My first few months of work in the tool rental department of a home improvement big-box store was almost the end of me. I worked hard and injured myself more times than I care to admit. I had a lot to prove to the men behind the counter as well as the customers in front of it.
The first injury came while hooking the trailer of the Ditch Witch trencher to a customer’s truck. I struggled with it, and man, was I nervous. The customer bent down to help me, and I quickly moved out of his way, only to smack the back of my head on the trencher’s teeth at full speed.
Then came the ladder incident. I tilted this special metal ladder for the tool rental department back, rolled it down the narrow aisle, and accidentally ran into a corner of the shelf. It would have been no big deal had I tilted the ladder down to my waist, but it was actually just at my shoulders, and I received a solid smack in the mouth. How I avoided breaking my teeth is beyond me, but it was another accident report and a trip to the dentist.
ROOKIE SAFETY MATTERS
Safety is an important topic: one that is emphasized in many an HVACR company. Emphasized or not, though, injuries happen. What happens when a rookie installer is running down the stairs with parts or tools and he trips? Who’s responsible when a unit’s weight shifts and comes crashing down on a limb? Why even talk about safety? It seems like a “duh” topic to any sane contractor in the HVACR business. Of course they are safe. They talk about it, train their employees on it, and get insurance discounts because of it. Safety is important.
Safety was important to me, too, while I disinfected cuts and scrapes from the latest tool that had risen up against being cleaned. Not missing work was important as well. What was even more important was stopping the constant pain levels that ebbed and flowed with the injuries I caused myself by working hard, lifting heavy things, pushing to be better at my job, and being safe. That’s the point.
Inexperience can be detrimental to the rookies you have in your business. Despite being trained and following all safety precautions, they are new to the job and have something to prove. It is not that they are reckless cowboys who laugh in the face of safety — well, maybe some are — it’s that they are pushing themselves to their limits to prove that they belong there.
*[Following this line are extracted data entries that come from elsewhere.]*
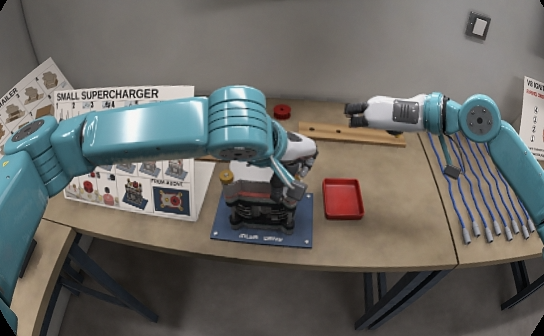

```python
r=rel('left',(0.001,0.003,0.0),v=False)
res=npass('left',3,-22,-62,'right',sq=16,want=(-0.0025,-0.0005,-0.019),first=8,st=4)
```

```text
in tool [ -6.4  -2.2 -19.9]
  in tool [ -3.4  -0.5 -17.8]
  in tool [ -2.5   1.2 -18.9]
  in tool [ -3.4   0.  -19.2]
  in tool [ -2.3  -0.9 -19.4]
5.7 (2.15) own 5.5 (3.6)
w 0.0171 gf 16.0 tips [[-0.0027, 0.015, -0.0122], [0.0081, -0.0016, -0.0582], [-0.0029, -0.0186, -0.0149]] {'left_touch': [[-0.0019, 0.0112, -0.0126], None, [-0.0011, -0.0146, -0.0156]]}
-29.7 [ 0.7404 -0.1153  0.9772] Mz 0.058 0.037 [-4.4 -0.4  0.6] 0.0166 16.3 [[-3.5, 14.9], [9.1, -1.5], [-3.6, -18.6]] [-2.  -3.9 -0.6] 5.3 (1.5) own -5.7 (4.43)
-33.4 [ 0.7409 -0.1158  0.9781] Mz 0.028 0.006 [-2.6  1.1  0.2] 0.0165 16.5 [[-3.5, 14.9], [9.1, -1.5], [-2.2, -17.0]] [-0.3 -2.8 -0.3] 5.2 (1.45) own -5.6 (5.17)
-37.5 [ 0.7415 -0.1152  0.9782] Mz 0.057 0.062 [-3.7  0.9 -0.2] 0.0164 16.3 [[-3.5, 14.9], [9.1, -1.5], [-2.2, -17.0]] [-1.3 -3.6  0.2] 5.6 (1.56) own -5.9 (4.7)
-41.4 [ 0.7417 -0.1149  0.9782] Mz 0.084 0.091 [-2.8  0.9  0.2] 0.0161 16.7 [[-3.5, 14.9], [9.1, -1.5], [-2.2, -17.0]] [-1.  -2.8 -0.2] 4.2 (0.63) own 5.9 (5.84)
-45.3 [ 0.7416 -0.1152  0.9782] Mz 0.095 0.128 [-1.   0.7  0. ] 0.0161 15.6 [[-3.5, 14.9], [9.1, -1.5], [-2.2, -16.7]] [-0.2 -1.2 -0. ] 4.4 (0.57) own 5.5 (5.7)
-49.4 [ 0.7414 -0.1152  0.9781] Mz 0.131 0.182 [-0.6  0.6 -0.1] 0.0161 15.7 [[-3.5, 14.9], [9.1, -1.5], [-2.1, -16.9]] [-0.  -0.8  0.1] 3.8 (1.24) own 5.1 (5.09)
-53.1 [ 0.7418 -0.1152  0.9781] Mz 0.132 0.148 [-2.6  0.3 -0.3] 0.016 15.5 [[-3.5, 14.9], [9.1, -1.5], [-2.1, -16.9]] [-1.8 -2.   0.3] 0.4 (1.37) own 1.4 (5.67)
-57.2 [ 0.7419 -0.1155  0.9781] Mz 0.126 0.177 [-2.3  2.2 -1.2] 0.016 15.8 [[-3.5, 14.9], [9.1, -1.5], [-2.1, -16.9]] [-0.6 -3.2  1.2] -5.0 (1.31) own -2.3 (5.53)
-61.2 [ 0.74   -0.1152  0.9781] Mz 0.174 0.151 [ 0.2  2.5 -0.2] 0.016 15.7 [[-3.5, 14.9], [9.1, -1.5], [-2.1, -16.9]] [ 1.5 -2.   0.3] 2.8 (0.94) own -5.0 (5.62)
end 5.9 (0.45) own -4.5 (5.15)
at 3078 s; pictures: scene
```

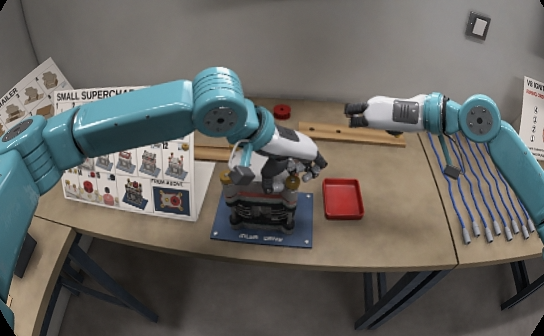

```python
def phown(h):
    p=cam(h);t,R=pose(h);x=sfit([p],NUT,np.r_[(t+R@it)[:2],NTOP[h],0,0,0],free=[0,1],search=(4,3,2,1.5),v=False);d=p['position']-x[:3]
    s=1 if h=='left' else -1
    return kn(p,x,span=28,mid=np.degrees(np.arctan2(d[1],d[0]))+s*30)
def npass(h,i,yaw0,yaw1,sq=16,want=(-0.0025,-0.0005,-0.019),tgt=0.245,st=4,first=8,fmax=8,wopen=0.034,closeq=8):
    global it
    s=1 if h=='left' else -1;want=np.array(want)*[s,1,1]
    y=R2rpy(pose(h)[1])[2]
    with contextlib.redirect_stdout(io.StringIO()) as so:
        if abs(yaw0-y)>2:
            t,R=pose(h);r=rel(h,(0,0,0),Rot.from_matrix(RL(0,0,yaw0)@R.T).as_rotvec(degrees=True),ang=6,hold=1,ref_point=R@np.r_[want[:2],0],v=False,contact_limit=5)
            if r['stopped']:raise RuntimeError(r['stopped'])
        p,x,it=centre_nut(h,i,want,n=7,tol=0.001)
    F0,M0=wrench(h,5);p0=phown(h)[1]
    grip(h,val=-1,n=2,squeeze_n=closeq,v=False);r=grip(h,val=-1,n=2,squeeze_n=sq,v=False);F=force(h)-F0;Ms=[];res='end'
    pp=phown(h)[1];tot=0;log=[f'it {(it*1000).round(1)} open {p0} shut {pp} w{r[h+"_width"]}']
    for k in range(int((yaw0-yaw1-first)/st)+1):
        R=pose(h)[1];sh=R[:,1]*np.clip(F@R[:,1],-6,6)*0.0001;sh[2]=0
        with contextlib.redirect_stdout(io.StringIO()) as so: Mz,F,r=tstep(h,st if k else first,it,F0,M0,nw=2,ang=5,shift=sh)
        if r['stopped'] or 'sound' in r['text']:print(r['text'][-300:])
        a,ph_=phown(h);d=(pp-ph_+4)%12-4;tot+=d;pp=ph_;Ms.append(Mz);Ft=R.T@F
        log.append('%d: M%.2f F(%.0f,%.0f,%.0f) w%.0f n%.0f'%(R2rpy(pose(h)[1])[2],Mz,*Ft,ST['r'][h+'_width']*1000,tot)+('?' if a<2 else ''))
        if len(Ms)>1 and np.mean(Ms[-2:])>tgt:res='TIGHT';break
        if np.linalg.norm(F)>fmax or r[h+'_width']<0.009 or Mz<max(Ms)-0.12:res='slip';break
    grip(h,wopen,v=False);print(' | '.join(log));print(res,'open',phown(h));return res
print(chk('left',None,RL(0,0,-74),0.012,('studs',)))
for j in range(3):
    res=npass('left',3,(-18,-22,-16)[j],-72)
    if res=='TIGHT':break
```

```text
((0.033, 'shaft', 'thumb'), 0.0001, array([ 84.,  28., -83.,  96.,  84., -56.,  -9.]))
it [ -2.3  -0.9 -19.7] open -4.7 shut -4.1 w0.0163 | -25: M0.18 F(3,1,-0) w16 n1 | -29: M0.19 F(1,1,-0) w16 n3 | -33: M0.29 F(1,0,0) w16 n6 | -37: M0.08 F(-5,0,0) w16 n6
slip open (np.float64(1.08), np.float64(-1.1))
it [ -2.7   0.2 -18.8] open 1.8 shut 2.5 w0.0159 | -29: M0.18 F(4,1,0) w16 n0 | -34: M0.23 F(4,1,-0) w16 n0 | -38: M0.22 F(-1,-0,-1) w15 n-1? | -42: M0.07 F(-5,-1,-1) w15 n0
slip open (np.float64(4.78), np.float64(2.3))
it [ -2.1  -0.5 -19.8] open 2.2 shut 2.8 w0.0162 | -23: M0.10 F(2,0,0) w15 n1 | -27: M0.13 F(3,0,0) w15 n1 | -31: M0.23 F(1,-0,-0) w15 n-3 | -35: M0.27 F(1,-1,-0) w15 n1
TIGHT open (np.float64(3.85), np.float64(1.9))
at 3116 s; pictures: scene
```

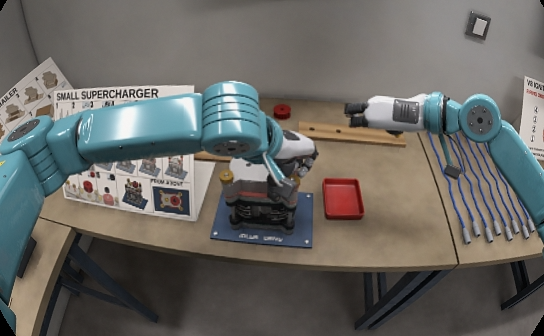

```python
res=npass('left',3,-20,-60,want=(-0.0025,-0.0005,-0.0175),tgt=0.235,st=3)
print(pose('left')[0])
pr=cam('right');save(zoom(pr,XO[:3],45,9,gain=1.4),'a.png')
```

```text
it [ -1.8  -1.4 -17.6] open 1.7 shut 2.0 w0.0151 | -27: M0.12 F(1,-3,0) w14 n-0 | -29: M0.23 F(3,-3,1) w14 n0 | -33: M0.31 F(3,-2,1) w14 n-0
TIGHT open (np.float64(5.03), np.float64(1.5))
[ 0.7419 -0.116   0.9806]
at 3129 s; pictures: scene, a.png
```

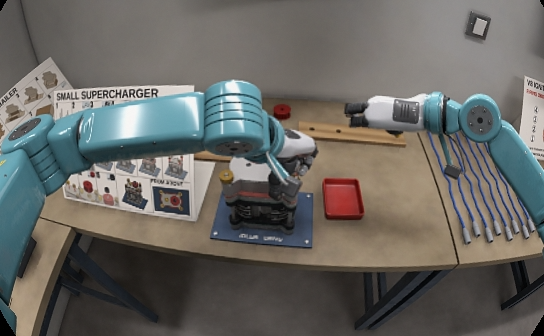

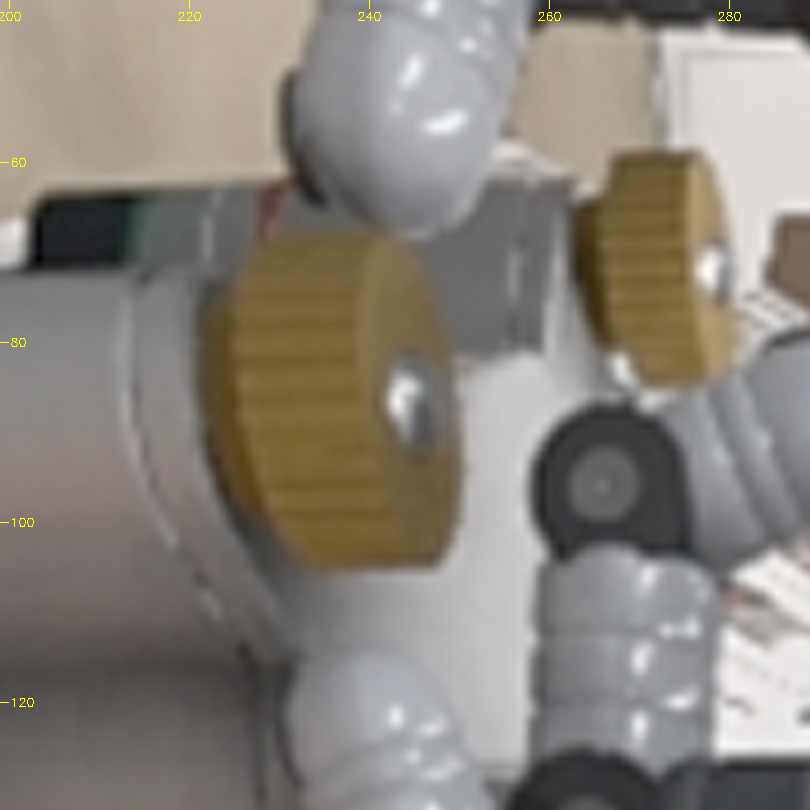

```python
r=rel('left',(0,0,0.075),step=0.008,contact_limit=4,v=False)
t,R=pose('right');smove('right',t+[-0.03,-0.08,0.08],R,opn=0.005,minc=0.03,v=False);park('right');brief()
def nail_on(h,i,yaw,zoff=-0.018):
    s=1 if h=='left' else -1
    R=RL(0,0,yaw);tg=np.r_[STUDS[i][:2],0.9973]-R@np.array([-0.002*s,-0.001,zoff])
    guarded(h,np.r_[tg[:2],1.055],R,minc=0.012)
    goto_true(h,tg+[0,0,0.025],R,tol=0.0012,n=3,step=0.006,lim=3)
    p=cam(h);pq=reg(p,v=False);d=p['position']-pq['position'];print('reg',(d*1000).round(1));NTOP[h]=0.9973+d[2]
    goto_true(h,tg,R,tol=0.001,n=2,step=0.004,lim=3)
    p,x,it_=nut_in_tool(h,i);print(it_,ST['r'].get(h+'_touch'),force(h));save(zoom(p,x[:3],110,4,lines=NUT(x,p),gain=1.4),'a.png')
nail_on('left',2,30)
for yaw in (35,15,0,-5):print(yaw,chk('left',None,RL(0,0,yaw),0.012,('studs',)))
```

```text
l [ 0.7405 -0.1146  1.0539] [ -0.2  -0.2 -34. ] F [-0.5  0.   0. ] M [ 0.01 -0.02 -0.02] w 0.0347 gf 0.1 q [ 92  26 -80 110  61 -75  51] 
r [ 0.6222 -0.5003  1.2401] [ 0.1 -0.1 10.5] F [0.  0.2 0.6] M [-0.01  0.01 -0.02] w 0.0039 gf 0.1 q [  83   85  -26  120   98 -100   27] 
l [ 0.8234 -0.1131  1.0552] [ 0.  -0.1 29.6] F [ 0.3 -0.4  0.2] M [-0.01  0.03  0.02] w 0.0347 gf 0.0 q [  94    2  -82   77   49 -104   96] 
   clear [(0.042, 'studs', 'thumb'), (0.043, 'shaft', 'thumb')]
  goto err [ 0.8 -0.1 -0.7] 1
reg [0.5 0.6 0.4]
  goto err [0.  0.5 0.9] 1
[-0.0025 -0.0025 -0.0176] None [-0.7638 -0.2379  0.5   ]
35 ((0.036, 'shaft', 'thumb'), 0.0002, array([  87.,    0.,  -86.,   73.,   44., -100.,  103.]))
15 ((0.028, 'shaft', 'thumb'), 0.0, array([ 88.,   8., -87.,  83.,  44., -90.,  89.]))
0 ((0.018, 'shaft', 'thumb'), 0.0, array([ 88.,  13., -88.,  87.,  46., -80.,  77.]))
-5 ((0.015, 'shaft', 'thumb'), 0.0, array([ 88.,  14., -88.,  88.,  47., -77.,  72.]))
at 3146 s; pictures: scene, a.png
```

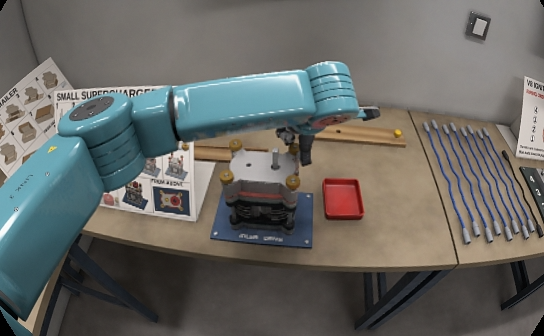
Too much experience can be detrimental to the veterans you have in your business as well. They have the knowledge and the tools, but experience means years, and years mean changes. Not only does the veteran technician have to avoid safety complacency, but they also continue to change in their physical capacity. It often starts small, but increased wear and tear from years on the job leaves them trying to prove that they still belong there too.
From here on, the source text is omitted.